Somehow, “Last Christmas” is still playing. Or maybe playing again?
Last Christmas, my life had direction and purpose.
This year, the highlight of my day is crafting shitty latte art for a cranky septuagenarian. Tuesday Jeff doesn’t even crack a smile at the impressive foam snowman I’ve designed on his flat white. I snap a photo for Greg to post on our Instagram, but Jeff simply troops out the door to brave the slush without so much as a thank-you.
“He’s such a twat,” Ari says from behind the cash register as soon as Jeff is gone. For some reason, Ari can get away with saying stuff like this about customers without ever attracting Greg’s outrage. Ari Ocampo is a thirty-one-year-old woman pulling off wearing a fedora indoors, so I guess she can get away with just about anything.
“Today’s a big day,” Ari trills.
“Taylor Swift’s birthday?”
Ari is unamused. “The day you talk to Greg about the promotion to assistant manager.”
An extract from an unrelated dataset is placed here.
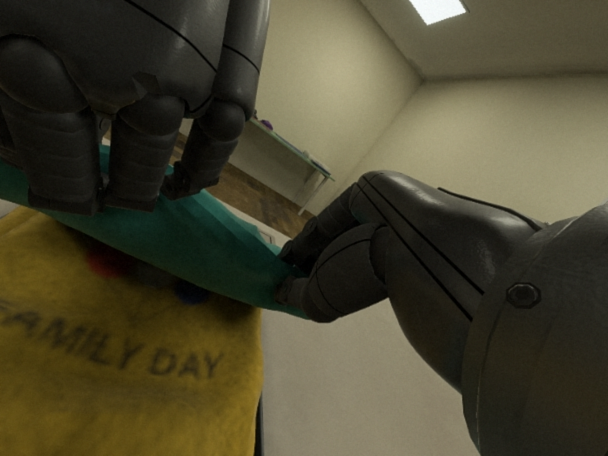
Everything inside me slides downward, like the anxiety is shifting my center of gravity to somewhere around my knees. Ari gives me a look almost as condescending as Greg’s. Yet, with her thick black hair, currently punctuated with an undercut and dyed with streaks of purple, I will draw Ari as I always do in my webcomic panels: like a trans, dark-skinned, badass Rapunzel. “You’ve put it off as long as you can, Ellie.”
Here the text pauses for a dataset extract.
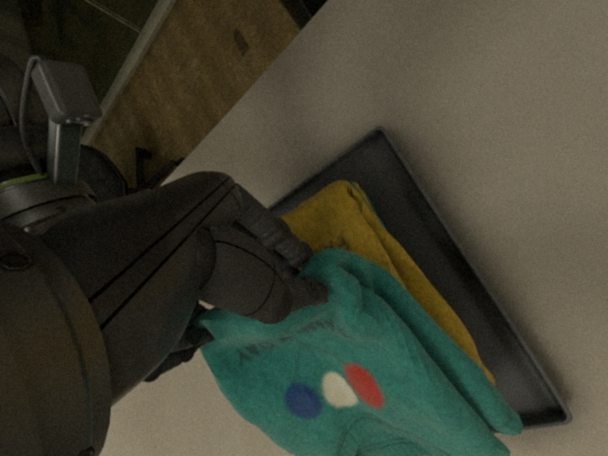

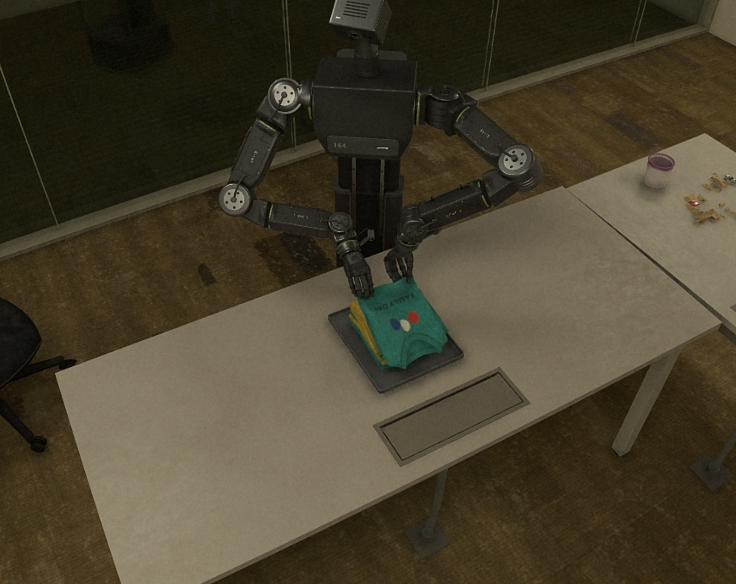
“I don’t know…. I can put things off for a shockingly long time if potential rejection is involved,” I inform her.
“It’s been two weeks since the interview, and Greg owes you an answer. You deserve to know if he’s going to give you the job.”
I make a vague sound of agreement. Of course, I want to know if I’m going to get the promotion. I also don’t want to know, because if the answer is no—if I don’t get this raise and I fail yet again—I have no idea what I’m going to do about my mom and my student loans and my rising rent. The fractured pieces of my dreams might be beyond repair.
Ari must smell the anxiety wafting off me because she backs down. “Fine. You’ll talk to Greg when you’re ready.”
For the next few hours, we fall into our usual rhythm. Me, silent behind the espresso machine, crafting foam art like it’s 2012. Ari, happily chatting with every customer. Ari loves working as a barista. She says it allows her the opportunity to nurture her extroverted soul while still pursuing her secondary calling as an apiarist. Apparently, her entire backyard is beehive boxes, and she makes home remedies using her honey that she sells at the Saturday Market.
“In other news,” she says near our six o’clock closing, her perkiness not even slightly dulled by the long day of serving the overcaffeinated and pretentious, “I’m meeting up with some friends at those new food carts off Alberta after work. You interested?”
I bristle at the dilemma she’s placed before me. Ari means this invitation as a kindness, but my social anxiety is of the crippling variety.
I could say yes, could agree to hang out with Ari and her Portland hipster friends later. But then later will invariably arrive, and I will invariably have a terrible stomachache at the thought of leaving my apartment to go somewhere new. I will agonize over how to get out of the plans until I finally send a text with some half-assed excuse Ari will see right through.
And then I’ll sit on my couch watching Avatar: The Last Airbender for the tenth time and working on my webcomic, consumed by guilt over both my deception and my cowardice.
Regardless of whether I tell Ari yes or no, I’m going to spend my Tuesday night watching Avatar, so I might as well skip all the painful, anxiety-inducing in-between bits.
Besides, this is just a pity invite. “Sorry. I can’t. I have plans.”
Ari looks at me like she knows my plans involve dipping stale graham crackers into a container of cream cheese frosting before falling asleep with my heating pad at nine. “My friends are nice. You’ll like them.”